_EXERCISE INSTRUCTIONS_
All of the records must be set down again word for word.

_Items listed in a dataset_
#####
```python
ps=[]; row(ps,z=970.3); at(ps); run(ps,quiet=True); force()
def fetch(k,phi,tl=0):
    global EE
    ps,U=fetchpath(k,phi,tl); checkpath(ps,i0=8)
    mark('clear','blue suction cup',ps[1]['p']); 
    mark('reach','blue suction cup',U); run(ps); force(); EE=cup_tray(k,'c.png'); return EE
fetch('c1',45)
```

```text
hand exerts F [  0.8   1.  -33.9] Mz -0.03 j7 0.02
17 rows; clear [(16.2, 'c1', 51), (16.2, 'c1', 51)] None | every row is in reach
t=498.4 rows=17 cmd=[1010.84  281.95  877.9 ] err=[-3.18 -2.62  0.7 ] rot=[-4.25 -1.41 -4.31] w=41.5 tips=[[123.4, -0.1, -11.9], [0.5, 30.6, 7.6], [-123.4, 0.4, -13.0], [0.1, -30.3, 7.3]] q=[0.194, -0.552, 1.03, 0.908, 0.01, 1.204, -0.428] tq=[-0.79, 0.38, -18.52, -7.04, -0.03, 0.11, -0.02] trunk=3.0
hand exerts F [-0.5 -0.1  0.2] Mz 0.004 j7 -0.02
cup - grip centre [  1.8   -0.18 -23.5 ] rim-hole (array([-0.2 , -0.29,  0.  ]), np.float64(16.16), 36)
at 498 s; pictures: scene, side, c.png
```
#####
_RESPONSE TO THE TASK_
```python
ps=[]; row(ps,z=970.3); at(ps); run(ps,quiet=True); force()
def fetch(k,phi,tl=0):
    global EE
    ps,U=fetchpath(k,phi,tl); checkpath(ps,i0=8)
    mark('clear','blue suction cup',ps[1]['p']); 
    mark('reach','blue suction cup',U); run(ps); force(); EE=cup_tray(k,'c.png'); return EE
fetch('c1',45)
```

```text
hand exerts F [  0.8   1.  -33.9] Mz -0.03 j7 0.02
17 rows; clear [(16.2, 'c1', 51), (16.2, 'c1', 51)] None | every row is in reach
t=498.4 rows=17 cmd=[1010.84  281.95  877.9 ] err=[-3.18 -2.62  0.7 ] rot=[-4.25 -1.41 -4.31] w=41.5 tips=[[123.4, -0.1, -11.9], [0.5, 30.6, 7.6], [-123.4, 0.4, -13.0], [0.1, -30.3, 7.3]] q=[0.194, -0.552, 1.03, 0.908, 0.01, 1.204, -0.428] tq=[-0.79, 0.38, -18.52, -7.04, -0.03, 0.11, -0.02] trunk=3.0
hand exerts F [-0.5 -0.1  0.2] Mz 0.004 j7 -0.02
cup - grip centre [  1.8   -0.18 -23.5 ] rim-hole (array([-0.2 , -0.29,  0.  ]), np.float64(16.16), 36)
at 498 s; pictures: scene, side, c.png
```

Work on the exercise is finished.